Cryptoteuthis
- Conservation status: Data Deficient (IUCN 3.1)

Scientific classification
- Kingdom: Animalia
- Phylum: Mollusca
- Class: Cephalopoda
- Order: Octopoda
- Family: Grimpoteuthidae
- Genus: Cryptoteuthis Collins, 2004
- Species: C. brevibracchiata
- Binomial name: Cryptoteuthis brevibracchiata Collins, 2005

= Cryptoteuthis =

- Genus: Cryptoteuthis
- Species: brevibracchiata
- Authority: Collins, 2005
- Conservation status: DD
- Parent authority: Collins, 2004

Genus of octopuses

Cryptoteuthis brevibracchiata, the short-arm flapjack octopod, is a deepwater species of octopod. It is the only species in the monotypic genus Cryptoteuthis one of the cirrate octopuses of the family Grimpoteuthidae, the umbrella octopuses. It is known from a single specimen which was collected in the northeastern Atlantic Ocean. It has characteristics which are shared with two other genera, Opisthoteuthis and Grimpoteuthis, but is sufficiently distinctive from either of these to warrant the erection of a new genus.

==Description==
Cryptoteuthis brevibracchiata is a bell-shaped octopus with a semi-gelatinous, semi-transparent body, except for the dark tips of the oral web and the tips of the fins. The fins are small and round, and their length is equal to half the width of the head. It has short arms, each with a single row of small, broad suckers and with a double row of cirri which are of moderate length, with each cirrus just longer than the diameter of the suckers. The longest arm has 48 suckers and the web is around half the length of the arms. The eyes are laterally positioned and the optic nerve passes through the white body in a single bundle. There are no posterior salivary glands, radula or ink sac. The digestive gland is entire. It has a simple U-shaped shell. The gills have 7 primary lamellae. The mantle length 35 mm and the total length is 121mm.
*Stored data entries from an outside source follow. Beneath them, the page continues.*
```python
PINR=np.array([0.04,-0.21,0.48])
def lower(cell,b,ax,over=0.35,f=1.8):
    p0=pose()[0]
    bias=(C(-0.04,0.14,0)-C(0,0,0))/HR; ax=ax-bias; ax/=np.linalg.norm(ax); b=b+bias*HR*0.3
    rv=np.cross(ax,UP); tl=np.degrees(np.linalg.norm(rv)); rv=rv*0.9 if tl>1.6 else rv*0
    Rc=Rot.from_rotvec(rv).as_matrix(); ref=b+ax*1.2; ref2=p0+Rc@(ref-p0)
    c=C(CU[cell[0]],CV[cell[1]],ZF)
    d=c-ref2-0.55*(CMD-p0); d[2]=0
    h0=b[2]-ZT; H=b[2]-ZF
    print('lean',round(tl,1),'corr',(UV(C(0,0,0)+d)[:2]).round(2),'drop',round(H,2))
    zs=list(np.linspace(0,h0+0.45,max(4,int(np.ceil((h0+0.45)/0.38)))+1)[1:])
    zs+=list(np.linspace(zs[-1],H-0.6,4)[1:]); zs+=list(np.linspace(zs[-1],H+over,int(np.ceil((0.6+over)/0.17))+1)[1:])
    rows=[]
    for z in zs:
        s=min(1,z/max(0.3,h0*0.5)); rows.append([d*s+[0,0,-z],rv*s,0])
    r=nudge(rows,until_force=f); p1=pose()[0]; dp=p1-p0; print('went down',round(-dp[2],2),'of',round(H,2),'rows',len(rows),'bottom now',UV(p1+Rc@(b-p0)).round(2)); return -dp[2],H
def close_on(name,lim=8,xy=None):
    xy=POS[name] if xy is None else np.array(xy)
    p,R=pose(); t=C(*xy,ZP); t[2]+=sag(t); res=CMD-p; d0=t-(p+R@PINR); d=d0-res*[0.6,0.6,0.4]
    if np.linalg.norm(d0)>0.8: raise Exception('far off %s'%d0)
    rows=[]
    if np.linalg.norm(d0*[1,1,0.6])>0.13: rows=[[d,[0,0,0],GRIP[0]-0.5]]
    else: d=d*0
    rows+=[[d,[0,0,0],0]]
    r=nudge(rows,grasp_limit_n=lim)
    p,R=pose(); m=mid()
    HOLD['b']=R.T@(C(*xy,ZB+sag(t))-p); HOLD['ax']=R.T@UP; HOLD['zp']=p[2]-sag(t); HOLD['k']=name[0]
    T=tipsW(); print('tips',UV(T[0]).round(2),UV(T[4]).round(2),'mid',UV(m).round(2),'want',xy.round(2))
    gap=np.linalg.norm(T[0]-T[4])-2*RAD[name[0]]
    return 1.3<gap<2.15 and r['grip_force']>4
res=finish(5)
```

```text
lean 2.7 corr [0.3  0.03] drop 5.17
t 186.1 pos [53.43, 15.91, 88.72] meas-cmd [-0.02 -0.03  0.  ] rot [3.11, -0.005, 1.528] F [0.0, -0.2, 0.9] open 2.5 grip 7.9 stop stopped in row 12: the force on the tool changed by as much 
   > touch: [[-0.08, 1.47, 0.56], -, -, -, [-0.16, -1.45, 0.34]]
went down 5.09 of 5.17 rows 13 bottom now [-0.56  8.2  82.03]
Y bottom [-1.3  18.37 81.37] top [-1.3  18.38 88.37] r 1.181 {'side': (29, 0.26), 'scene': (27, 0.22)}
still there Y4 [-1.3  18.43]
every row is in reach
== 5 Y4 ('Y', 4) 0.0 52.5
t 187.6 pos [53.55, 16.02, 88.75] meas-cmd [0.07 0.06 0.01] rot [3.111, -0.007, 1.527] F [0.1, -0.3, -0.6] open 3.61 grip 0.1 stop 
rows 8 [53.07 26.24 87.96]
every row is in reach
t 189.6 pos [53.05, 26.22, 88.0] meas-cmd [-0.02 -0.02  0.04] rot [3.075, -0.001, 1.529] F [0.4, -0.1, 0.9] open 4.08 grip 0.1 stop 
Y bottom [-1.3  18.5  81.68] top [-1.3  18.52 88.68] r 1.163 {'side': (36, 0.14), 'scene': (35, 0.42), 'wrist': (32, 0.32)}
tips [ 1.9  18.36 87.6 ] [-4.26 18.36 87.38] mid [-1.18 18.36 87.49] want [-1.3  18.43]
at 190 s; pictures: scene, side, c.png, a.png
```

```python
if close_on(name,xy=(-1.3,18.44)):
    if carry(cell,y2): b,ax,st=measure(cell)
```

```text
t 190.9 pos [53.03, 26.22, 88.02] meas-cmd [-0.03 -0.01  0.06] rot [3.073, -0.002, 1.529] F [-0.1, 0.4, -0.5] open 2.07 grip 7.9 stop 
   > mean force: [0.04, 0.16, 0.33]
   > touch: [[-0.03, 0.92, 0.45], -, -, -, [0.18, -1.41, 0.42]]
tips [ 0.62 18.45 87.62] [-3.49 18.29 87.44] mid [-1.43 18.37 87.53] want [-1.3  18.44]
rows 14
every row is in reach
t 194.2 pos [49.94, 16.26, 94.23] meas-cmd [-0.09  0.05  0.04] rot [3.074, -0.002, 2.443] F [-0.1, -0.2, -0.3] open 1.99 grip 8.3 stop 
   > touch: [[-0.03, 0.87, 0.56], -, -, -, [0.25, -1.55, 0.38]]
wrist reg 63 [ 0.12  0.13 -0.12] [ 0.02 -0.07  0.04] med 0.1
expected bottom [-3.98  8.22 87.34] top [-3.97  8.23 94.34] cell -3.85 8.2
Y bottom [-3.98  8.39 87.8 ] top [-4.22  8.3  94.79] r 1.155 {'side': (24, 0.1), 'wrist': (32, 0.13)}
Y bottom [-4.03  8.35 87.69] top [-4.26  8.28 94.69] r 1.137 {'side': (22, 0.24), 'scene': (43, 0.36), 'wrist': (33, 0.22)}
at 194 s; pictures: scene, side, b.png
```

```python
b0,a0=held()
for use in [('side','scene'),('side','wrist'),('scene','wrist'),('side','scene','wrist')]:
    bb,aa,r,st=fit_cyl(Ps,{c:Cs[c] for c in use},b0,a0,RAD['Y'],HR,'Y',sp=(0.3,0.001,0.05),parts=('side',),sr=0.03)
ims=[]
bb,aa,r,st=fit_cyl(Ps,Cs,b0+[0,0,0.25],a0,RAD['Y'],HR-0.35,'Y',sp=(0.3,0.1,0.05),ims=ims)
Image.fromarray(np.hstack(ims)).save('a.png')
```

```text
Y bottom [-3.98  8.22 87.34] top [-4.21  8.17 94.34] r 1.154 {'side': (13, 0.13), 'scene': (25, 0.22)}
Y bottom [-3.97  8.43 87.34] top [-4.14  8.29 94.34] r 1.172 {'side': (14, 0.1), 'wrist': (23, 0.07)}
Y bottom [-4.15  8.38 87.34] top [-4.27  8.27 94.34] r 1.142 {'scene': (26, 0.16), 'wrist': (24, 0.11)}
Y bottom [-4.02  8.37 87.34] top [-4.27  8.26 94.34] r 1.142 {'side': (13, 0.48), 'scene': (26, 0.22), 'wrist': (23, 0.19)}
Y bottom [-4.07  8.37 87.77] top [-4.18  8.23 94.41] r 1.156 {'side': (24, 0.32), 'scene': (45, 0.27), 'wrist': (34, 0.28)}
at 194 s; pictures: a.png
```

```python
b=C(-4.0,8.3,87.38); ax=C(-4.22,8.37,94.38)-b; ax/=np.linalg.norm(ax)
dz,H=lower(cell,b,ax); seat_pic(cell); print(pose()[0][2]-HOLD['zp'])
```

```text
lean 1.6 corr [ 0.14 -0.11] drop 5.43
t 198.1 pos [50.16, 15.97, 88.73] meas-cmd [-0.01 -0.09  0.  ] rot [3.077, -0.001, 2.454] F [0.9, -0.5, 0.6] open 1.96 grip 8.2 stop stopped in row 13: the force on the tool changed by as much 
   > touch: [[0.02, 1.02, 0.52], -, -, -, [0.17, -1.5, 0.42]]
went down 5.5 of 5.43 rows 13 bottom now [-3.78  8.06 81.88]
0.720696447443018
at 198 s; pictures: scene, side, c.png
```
==Distribution and habitat==
Cryptoteuthis brevibracchiata was described from a single specimen, an immature female, collected in the northeastern Atlantic Ocean near the Porcupine Seabight at 49°54 N, 12°21 W from a depth of between 2,274 and 2,300m, south west of Ireland. The habitat is unknown but this species is unlikely to be demersal and it shows adaptations which suggest that it may be a benthic species which a preference for soft substrates, like some related taxa, such as Grimpoteuthis.